A letter to Congress by Secretary of State Charles Hughes published in The New York Times February 14, 1924, outlines the reasons why Japanese exclusion would not be beneficial to the United States. Most of these reasons were political, such as the undoing of the Gentlemen’s Agreement of 1907 and hope for continued cordial relations with Japan, but Hughes obviously had some ethical backing for his arguments, such as, “[T]his enactment would be regarded as an insult not to be palliated by any act of charity,” and “In appropriately providing for a restriction of immigration, the importance of which I fully recognize, I hope that it will be possible to find some basis which will be proof against the charge of discrimination.” However opposed to the racism of the legislation Hughes might have been, his language is still laced with condescension toward Japan, possibly to appease citizens and representatives who disagreed with his claims. Hughes referred to Japanese as “a sensitive people” instead of a potential political ally, and still encouraged a low immigration quota of “250 or less,” to establish a proper power dynamic between the United States and Japan.

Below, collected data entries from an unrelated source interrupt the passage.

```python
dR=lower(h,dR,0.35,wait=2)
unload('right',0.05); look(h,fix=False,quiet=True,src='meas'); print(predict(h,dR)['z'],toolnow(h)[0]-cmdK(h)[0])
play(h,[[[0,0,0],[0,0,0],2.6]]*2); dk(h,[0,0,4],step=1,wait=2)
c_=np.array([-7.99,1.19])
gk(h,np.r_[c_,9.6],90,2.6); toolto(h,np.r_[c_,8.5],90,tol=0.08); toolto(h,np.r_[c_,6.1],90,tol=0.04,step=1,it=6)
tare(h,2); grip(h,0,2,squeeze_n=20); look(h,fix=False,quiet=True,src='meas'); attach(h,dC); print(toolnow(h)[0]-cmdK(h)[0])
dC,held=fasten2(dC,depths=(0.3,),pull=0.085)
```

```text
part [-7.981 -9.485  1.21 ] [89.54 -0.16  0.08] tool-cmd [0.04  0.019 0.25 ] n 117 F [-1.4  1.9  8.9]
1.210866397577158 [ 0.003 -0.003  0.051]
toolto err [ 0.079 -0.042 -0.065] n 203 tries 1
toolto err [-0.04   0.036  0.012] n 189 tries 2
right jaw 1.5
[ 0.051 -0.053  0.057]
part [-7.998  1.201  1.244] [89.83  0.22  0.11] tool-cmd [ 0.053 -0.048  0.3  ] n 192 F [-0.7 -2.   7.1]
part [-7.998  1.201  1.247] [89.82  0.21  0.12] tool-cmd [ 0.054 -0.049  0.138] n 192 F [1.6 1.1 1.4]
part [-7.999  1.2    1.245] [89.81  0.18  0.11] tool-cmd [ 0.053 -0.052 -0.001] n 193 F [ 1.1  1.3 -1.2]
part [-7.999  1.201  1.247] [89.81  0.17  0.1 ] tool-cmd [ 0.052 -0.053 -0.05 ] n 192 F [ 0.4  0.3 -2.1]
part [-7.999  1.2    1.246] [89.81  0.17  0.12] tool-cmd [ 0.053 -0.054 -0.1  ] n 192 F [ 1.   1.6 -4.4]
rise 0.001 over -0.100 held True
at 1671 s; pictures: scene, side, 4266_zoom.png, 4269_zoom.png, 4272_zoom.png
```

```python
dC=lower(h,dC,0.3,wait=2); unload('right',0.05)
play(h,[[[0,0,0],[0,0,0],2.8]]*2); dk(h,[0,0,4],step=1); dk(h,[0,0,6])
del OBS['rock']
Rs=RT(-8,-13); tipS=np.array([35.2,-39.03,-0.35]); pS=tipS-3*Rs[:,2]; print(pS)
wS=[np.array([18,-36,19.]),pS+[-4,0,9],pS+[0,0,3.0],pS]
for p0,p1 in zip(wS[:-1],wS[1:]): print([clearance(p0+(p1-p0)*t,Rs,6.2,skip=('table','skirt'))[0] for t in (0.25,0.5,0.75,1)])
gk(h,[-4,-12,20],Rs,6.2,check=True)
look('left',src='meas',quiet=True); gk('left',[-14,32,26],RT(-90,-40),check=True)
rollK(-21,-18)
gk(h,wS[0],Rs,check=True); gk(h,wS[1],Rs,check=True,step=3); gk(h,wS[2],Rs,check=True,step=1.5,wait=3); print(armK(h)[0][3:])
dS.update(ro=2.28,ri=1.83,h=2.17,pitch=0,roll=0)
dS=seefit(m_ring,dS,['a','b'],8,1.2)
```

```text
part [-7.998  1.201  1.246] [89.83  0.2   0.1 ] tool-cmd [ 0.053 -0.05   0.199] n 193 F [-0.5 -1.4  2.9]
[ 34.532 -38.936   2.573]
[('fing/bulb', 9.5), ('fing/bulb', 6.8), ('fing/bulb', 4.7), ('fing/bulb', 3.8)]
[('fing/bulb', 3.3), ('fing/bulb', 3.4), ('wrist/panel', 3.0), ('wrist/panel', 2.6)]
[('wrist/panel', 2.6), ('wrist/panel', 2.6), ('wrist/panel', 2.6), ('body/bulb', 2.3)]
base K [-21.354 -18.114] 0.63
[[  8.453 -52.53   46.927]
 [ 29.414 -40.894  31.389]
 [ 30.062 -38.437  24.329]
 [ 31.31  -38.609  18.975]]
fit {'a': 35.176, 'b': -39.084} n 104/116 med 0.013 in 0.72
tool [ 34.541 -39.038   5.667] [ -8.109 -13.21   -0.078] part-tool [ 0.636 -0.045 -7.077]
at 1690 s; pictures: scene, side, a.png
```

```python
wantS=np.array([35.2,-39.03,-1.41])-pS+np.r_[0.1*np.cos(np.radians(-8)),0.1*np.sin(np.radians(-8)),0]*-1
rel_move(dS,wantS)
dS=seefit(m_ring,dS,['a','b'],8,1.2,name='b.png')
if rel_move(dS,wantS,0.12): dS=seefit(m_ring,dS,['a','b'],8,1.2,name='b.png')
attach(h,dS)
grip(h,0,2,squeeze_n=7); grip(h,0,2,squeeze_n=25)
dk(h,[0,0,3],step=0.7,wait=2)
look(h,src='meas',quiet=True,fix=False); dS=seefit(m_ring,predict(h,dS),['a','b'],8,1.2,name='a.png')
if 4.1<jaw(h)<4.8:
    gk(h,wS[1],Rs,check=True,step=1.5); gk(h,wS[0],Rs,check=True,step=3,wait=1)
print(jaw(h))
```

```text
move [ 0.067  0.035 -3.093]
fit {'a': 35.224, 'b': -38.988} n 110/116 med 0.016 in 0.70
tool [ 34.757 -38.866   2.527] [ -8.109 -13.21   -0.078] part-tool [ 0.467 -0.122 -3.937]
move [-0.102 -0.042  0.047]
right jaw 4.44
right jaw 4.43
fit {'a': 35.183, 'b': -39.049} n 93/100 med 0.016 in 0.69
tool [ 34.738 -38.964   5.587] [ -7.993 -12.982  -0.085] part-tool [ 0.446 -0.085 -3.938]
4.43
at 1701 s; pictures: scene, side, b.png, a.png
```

Responses to the publication of Hughes’s letter varied. One article, “Affronting Japan,” agreed wholeheartedly with Hughes, calling the House’s passage of the Immigration Act, “unwisdom.” The author went on to say, “Not only would this exclusion, as Secretary Hughes pointed out six weeks ago, undo much of the good that came from the Washington Conference, but it would place upon the Japanese people an affront that is wholly uncalled for.” Other editorials consider the legislation to be a misrepresentation of the American people and extend sympathy to Japanese. In “Differing Standards,” published April 24, 1924, the author feared that the racial quality of the Immigration Act overwhelmed the “real” reason behind the Act, which was economic.
One of the most unfortunate results of the Senate’s action in the matter of Japanese exclusion has been that in Japan the old cry has been raised that the Americans which to brand the Japanese as an ‘inferior’ race. Nothing could be further from the truth…. [T]he real issue is economic rather than social. Whatever element of ‘inferiority’ may be found, when it is considered in terms of economics, rests on the side of the whites rather than of the Asiatic races.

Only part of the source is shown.